Holbeck (grid reference SE311314) is a district in Leeds, West Yorkshire, England.

The district begins on the southern edge of the Leeds city centre and mainly lies in the LS11 Leeds postcode area. The M1 and M621 motorways used to end/begin in Holbeck. Now the M621 is the only motorway that passes through the area since the end of the M1 moved to Hook Moor near Aberford. Since large parts of Holbeck have been vacated in preparation for the regeneration of the area, the district has in large parts suffered from a population exodus. Holbeck had a population of 5,505 in 2011.[1][2] The district currently falls within the Beeston and Holbeck ward of the Leeds City Council.

The Leeds and Liverpool Canal also runs through Holbeck.

History[edit]

Holbeck Viaduct

Early history[edit]

The place-name Holbeck is first attested in the twelfth century in forms such as Holebec and Holesbec, from hol 'a hollow' and beck 'a stream' (an Old Norse loanword, from bekkr, reflecting Scandinavian influence in Yorkshire during the Viking age), thus 'stream in the hollow'.[3] The old manor belonged to the priory of the Holy Trinity at York and after the Dissolution of the Monasteries passed to the Darcy and Ingram families.[4]

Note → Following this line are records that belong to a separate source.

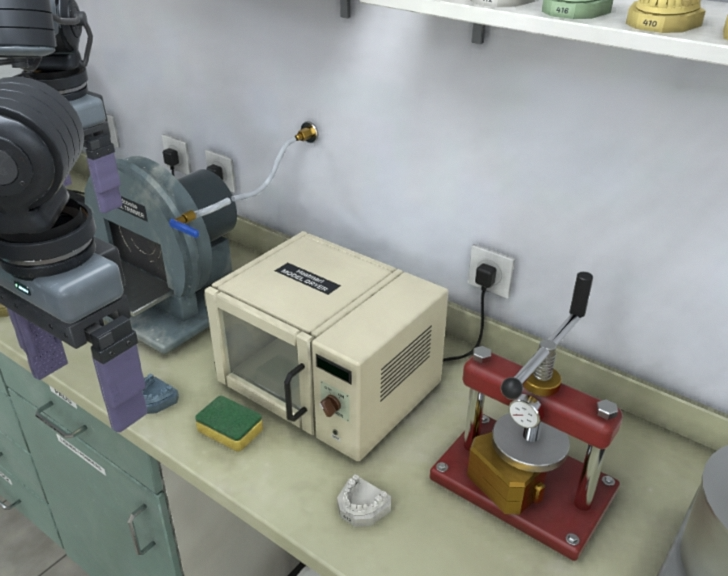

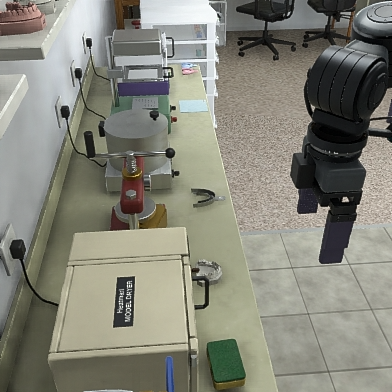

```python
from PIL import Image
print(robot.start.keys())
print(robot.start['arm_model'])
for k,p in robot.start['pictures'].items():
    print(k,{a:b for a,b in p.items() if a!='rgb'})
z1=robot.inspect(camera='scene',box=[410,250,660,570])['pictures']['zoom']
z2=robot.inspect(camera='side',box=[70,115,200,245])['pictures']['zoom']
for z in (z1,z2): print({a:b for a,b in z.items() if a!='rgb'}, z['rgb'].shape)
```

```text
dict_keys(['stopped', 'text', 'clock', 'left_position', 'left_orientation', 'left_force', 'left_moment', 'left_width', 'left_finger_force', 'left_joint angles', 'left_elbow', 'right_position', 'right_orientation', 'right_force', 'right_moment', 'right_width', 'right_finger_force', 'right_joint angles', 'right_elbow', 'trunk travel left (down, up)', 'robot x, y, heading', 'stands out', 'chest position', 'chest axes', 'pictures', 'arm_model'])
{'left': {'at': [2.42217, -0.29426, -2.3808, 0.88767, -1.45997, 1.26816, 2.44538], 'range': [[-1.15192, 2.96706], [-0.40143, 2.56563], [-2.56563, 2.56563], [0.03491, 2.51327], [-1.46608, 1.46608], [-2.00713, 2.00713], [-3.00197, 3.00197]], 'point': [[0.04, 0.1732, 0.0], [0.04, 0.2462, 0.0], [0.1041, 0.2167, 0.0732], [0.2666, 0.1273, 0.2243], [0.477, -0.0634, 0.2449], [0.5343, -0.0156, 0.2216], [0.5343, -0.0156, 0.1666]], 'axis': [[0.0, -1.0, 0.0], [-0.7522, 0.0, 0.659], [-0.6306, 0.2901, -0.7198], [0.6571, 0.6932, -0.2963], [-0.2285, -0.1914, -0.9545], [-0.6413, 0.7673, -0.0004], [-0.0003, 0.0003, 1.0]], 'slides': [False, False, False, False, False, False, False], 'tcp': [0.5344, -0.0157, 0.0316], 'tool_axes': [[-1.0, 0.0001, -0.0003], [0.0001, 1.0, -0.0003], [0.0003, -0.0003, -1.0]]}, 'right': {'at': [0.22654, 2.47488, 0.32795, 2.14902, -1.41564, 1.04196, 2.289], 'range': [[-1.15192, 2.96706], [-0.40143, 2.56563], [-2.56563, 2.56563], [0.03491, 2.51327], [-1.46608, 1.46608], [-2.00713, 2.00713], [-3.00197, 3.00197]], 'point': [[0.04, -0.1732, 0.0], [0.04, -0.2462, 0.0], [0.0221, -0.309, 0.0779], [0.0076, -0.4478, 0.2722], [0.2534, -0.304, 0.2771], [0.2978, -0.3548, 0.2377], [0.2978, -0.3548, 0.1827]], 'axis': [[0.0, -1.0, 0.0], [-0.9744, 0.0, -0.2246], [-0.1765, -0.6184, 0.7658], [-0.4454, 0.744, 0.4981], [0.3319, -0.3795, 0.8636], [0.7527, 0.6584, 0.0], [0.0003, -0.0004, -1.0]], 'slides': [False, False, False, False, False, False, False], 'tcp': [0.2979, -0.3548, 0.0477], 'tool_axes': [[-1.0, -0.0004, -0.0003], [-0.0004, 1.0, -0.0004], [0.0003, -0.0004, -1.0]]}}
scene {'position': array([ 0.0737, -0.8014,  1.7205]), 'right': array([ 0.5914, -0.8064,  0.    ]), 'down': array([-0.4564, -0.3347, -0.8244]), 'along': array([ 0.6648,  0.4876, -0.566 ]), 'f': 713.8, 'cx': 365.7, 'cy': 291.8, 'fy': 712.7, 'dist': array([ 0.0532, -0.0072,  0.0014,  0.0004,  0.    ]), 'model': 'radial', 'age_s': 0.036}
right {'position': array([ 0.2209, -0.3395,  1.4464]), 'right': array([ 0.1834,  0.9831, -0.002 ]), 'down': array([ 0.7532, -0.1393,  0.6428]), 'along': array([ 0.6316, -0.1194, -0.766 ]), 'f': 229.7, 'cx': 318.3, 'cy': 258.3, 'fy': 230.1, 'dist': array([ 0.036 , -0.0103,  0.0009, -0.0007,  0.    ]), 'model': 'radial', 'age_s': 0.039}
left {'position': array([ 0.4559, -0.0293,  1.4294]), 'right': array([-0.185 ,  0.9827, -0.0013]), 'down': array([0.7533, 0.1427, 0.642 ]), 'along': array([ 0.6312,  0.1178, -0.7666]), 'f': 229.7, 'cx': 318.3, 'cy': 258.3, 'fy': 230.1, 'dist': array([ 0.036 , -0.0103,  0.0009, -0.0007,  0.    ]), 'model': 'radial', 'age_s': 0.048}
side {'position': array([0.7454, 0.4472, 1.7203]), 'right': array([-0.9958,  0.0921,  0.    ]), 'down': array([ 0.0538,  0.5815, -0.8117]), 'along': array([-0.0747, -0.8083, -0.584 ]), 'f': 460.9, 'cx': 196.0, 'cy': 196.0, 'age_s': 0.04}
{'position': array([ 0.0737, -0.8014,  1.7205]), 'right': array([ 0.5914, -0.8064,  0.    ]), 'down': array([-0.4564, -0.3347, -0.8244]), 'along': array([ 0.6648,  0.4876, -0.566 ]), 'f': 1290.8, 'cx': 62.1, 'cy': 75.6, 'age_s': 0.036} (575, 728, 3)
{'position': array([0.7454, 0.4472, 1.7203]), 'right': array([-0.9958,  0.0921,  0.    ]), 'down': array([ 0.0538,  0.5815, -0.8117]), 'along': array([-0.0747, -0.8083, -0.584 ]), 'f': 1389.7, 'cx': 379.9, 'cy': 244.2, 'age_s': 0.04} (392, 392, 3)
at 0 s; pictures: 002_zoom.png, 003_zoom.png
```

In the eighteenth century Holbeck was still a village outside Leeds, and expanded with the development of hand weaving.[5] At this time, Holbeck was known for its spa water, which resembled that of Harrogate, and was carried into Leeds for sale. The supply diminished when numerous wells were sunk to supply the mills and works in the area and the water, which previously rose to the surface, could only be obtained by pumping from a considerable depth.[4]

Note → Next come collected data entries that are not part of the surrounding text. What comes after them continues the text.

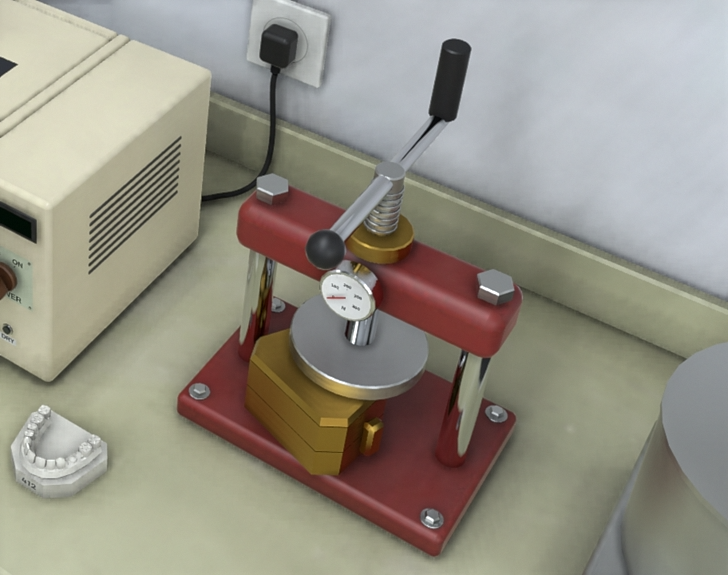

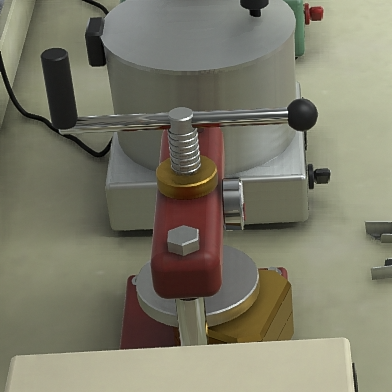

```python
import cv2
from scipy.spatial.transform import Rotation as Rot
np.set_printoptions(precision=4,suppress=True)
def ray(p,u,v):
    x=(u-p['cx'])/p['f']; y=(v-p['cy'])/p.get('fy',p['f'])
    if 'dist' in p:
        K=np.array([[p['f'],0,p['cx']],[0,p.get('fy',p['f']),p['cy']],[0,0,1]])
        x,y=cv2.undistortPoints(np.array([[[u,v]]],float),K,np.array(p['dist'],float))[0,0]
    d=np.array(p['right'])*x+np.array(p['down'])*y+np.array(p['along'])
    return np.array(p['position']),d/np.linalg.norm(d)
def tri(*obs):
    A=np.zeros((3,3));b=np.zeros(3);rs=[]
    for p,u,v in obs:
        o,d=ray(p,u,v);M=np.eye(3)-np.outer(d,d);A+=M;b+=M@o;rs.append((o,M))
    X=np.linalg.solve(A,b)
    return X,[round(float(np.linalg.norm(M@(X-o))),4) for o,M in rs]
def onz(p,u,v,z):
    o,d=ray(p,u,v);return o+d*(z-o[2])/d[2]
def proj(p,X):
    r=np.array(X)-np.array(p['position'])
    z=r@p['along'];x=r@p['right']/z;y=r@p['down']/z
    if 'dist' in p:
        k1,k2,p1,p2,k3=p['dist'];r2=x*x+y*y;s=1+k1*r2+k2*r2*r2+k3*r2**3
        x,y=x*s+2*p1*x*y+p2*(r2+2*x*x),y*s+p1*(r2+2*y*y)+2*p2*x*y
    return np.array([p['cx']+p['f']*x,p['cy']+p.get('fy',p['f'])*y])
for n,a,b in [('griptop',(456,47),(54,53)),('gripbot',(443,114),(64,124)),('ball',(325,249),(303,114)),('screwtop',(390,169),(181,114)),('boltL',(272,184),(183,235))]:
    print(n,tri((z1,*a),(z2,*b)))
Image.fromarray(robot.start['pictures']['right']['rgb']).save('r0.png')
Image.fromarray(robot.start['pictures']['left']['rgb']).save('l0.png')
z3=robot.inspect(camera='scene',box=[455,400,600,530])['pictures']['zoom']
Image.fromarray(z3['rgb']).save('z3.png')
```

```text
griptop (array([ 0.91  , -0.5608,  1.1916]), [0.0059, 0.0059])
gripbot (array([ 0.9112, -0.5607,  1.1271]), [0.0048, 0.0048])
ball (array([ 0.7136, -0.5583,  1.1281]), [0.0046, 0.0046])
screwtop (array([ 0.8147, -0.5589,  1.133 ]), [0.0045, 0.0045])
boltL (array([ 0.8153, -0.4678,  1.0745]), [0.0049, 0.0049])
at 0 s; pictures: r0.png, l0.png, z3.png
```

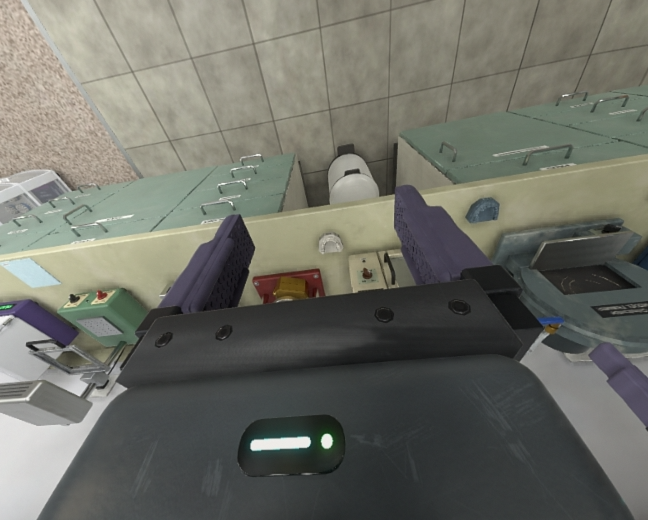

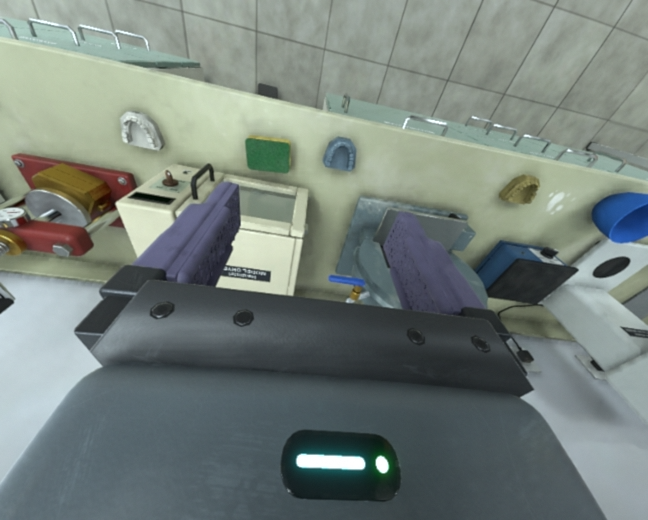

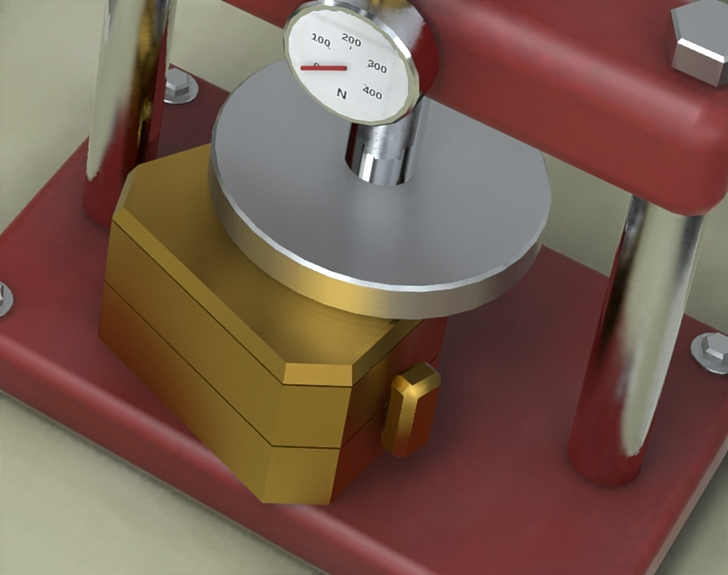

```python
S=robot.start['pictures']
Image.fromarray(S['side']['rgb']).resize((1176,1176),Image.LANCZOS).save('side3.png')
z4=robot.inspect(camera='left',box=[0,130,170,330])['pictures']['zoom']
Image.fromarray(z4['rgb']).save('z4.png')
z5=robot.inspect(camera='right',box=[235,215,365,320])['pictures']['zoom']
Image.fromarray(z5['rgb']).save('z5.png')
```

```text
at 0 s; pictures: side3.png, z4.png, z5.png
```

The nineteenth century[edit]

In the first half of the nineteenth century, Holbeck village was a hamlet of few streets. Most were owned by John Scholey (1774–1834) and are listed in his will at the Borthwick Institute for Archives, University of York. His family sold the properties at the beginning of the Industrial Revolution. It 'was still listed as a separate out-township as late as 1878, and was routinely cited without reference to Leeds'.[5]

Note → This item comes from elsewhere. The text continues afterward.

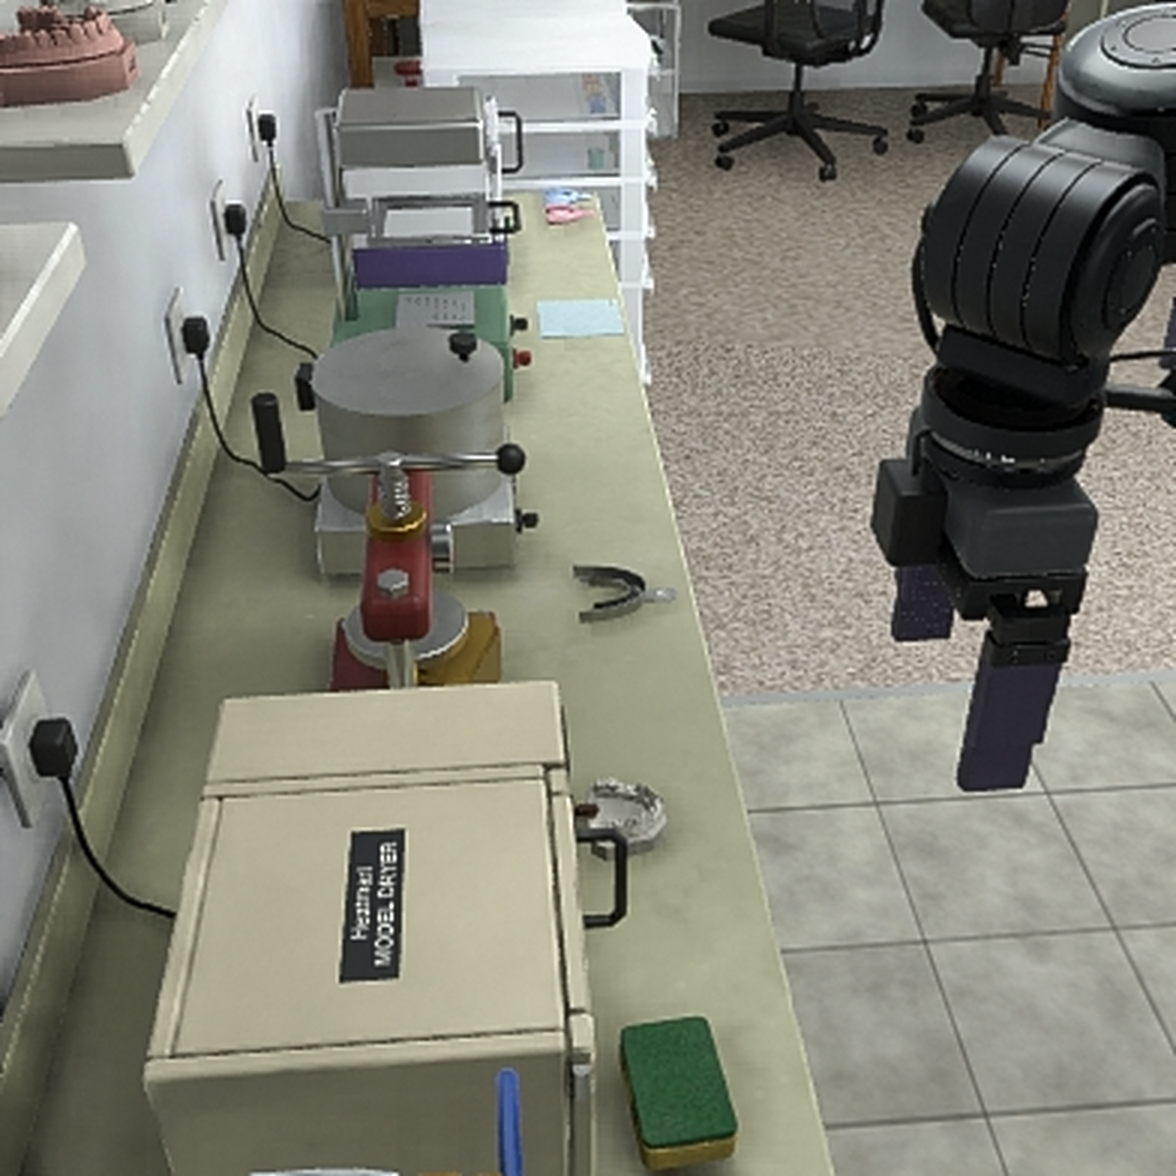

But as the area industrialised around the mid-nineteenth century, it became increasingly integrated into Leeds.[5] There were ironworks, works for the manufacture of steam engines and machinery of all kinds.[4] Key factories were:

In the mid-nineteenth century Holbeck was one of the most densely populated suburbs of Leeds, described in 1834 as 'one of the most crowded, one of the most filthy, one of the most unpleasant, and one of the most unhealthy villages in the county of York'.[5] Slum clearance took place after the cholera epidemics of 1832 and 1849.[7][8] Holbeck railway station (now demolished) was built during the century. It was notable because it was a two-tier station with a low line and a high line; the railway viaduct, built in 1869, was thought to be one of the engineering marvels of the Victorian age.

The twentieth century[edit]

Holbeck has suffered significant decline since the nineteenth century; in 1921, its population was around 38,152, but in 2010 was 4,470.[9] Further slum clearance took place in the 1930s, and a workhouse, built by around 1870, was at this time converted into a hostel for the destitute, before being demolished in the 1970s and replaced with a school.[10] Many of the industrial buildings and warehouses have been demolished or fallen into disrepair. Holbeck is nevertheless home to 33 listed buildings and many other important architectural structures. Some of the most notable of these are: The Dark Arches, the Hol Beck, Marshall's Mill, the Midland Mills, the Round Foundry, Temple Works, Tower Works and two railway roundhouses.[6] The last active church in the area (until the recent establishment of new ones) was St. Matthews, built in 1829-30 and deconsecrated in 1981.[11]

The railway station has been demolished, but plans began to be developed in 2014 to convert the track bed (which is currently overgrown with trees and shrubs) into a raised walkway leading directly into Leeds city centre.[12] In the 1960s, Leeds sought to become a 'motorway city', and 1972-75 saw the completion of the M621, which runs through Holbeck, and the A643, creating a new boundary on Holbeck's West side.[13]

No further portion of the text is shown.